第57回日整会骨軟部腫瘍学会参加報告
更新日 2024.7.15
2024年7月11-12日に第57回日本整形外科学会骨・軟部腫瘍学術集会がフェニックスプラザ(福井市)で開催されました。「ダイバーシティで進化する腫瘍の格致」がテーマで、「格致」とは中国の儒教の古典「大学」にある「格物致知」から取り合わせた言葉で、「物事の道理や本質を深く追求し、理解して、知識や学問を深め得ること」を意味しているそうです。

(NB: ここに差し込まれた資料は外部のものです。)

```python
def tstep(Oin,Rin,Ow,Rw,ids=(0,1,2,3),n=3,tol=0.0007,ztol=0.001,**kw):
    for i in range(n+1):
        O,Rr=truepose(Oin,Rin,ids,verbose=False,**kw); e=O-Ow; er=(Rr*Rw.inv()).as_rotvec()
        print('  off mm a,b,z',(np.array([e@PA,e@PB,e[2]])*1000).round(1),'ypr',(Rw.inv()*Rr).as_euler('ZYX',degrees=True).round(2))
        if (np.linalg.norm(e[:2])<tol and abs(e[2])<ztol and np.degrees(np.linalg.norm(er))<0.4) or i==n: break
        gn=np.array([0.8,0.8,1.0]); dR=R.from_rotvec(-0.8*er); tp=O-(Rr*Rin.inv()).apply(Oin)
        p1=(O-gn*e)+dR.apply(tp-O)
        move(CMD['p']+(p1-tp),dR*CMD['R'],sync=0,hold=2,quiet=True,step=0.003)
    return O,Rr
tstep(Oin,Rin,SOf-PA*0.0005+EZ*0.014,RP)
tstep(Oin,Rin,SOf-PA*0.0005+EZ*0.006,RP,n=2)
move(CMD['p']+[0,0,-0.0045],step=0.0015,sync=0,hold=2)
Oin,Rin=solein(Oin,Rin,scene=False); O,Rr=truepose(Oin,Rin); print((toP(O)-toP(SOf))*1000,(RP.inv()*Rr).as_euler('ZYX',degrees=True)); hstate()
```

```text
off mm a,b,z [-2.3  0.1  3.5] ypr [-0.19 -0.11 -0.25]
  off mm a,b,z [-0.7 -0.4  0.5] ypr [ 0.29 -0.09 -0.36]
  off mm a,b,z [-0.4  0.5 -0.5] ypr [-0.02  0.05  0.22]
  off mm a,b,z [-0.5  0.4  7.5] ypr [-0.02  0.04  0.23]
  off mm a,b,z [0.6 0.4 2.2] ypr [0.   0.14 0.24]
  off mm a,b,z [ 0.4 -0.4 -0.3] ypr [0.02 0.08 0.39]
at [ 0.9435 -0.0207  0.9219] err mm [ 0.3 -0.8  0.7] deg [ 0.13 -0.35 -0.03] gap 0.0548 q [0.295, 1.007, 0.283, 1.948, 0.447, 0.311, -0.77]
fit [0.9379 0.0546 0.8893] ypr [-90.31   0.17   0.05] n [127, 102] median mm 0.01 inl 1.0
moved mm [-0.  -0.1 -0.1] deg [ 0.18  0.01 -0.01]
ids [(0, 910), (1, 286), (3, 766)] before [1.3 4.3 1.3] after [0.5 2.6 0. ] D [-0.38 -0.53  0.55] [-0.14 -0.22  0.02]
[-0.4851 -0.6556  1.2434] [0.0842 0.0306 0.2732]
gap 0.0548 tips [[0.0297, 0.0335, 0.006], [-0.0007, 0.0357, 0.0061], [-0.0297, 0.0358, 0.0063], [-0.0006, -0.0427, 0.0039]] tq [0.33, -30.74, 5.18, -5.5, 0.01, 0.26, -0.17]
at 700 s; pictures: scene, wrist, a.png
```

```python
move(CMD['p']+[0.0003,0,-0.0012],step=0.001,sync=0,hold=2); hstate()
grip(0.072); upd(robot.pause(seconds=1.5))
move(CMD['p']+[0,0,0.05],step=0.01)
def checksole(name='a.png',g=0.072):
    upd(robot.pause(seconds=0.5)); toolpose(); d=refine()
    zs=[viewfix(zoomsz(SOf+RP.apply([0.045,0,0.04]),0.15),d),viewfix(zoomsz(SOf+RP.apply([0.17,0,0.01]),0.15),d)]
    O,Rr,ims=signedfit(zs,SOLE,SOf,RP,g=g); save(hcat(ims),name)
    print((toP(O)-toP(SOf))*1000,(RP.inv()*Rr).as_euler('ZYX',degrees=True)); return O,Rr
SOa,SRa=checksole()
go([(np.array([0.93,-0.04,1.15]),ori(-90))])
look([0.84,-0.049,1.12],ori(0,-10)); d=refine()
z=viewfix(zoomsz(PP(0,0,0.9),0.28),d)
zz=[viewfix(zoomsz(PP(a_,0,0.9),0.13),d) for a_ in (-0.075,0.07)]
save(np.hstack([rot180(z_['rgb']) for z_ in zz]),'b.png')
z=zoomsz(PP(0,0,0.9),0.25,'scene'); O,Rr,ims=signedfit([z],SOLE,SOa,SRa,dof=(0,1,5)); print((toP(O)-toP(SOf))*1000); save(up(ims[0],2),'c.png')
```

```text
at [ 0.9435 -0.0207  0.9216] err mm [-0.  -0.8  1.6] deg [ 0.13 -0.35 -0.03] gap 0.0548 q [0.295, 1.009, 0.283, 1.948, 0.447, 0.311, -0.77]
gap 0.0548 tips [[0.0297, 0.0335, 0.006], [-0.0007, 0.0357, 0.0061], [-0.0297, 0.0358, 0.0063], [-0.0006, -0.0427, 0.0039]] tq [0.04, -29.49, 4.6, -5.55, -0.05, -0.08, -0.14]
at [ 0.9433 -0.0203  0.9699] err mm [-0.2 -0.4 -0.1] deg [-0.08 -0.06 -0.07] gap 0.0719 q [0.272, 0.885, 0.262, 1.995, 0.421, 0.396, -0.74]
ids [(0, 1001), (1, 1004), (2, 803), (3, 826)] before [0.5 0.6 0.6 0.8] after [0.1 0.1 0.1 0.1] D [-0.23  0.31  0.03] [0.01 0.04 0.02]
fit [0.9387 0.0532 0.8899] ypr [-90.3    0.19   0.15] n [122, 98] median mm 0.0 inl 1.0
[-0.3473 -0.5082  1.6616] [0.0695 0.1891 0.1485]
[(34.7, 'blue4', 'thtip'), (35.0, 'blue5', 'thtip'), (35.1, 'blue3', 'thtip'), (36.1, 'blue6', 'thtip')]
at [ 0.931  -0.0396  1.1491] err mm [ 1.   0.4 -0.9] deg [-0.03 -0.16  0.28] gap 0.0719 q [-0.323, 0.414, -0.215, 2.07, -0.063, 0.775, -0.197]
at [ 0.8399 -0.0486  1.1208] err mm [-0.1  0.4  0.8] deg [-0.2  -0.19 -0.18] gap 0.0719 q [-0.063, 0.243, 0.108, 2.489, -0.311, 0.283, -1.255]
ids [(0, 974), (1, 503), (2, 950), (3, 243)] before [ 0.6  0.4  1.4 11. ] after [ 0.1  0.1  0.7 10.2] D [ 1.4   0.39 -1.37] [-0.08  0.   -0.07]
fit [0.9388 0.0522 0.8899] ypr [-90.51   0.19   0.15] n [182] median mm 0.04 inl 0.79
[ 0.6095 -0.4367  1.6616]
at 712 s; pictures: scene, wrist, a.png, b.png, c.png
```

私は国内留学先の国立がん研究センター研究所で行っている「骨軟部腫瘍のマルチオミクス解析がゲノム医療の限界を補完する」といった内容でゲノム医療のシンポジウムに登壇し、全国の先生方とディスカッションを行うという貴重な経験をすることができました。
また、福井では至る所に恐竜の骨格標本や模型がありました。整形外科医としては恐竜の骨形態(ティラノサウルスは爬虫類の一種で頚椎が10つ、マンモスは哺乳類でヒトと同じく7つ)なども勉強になりました。恐竜も骨肉腫に罹患していたという報告もあるそうです*。
貴重な機会に感謝しつつ、本学会で得た知見を今後の臨床・研究に生かしていきたいと思います。今後とも何卒よろしくお願い申し上げます。
千葉大学関連施設、演題一覧(敬称略、順不同)
<座長>
・ランチョンセミナー5、教育研修講演10 米本司(千葉県がんセンター)
<シンポジウム>
「加速する骨・軟部腫瘍に対するゲノム医療:現状と課題」骨・軟部腫瘍のプロテオゲノミクス解析 岩田秀平(国立がん研究センター研究所)
<口演>
・類上皮肉腫の腫瘍進展におけるレドックス制御機構の解明 木下 英幸(千葉県がんセンター)
・当院のサルコーマセンターにおける軟部肉腫の治療成績の検討:センター開設前後の比較 米本司(千葉県がんセンター)
・がんロコモとしての化膿性脊椎炎の検討 橋本光宏(千葉ろうさい病院)
・当院における整形外科悪性腫瘍に対するハイパーサーミア有効例の検討 結城駿(千葉県がんセンター)
・脊椎原発中間悪性・良性腫瘍に関する統計学的検討 ―全国骨・軟部腫瘍登録を用いた後ろ向き調査― 土屋流人(船橋市立医療センター)
・メソトレキサート大量療法後にThird Spaceへの貯留からメトトレキサート排泄遅延を生じた骨肉腫の3例 常世田修平(千葉県がんセンター)
<ポスター>
・ペムブロリズマブが有効であったTMB-highを呈する胸壁平滑筋肉腫多発肺転移の1例 鴨田博人(千葉県がんセンター)
・手指・足趾に発生した悪性腫瘍に対する指列切断術の治療成績 永井春樹(千葉県がんセンター)
・ダヴィンチ支援前立腺全摘除術後に生じた恥骨骨髄炎の1例 八田宗粋(千葉県がんセンター)
*Ekhtiari S, Chiba K, Popovic S, et al. First case of osteosarcoma in a dinosaur: a multimodal diagnosis. Lancet Oncol. 2020;21(8):1021-1022.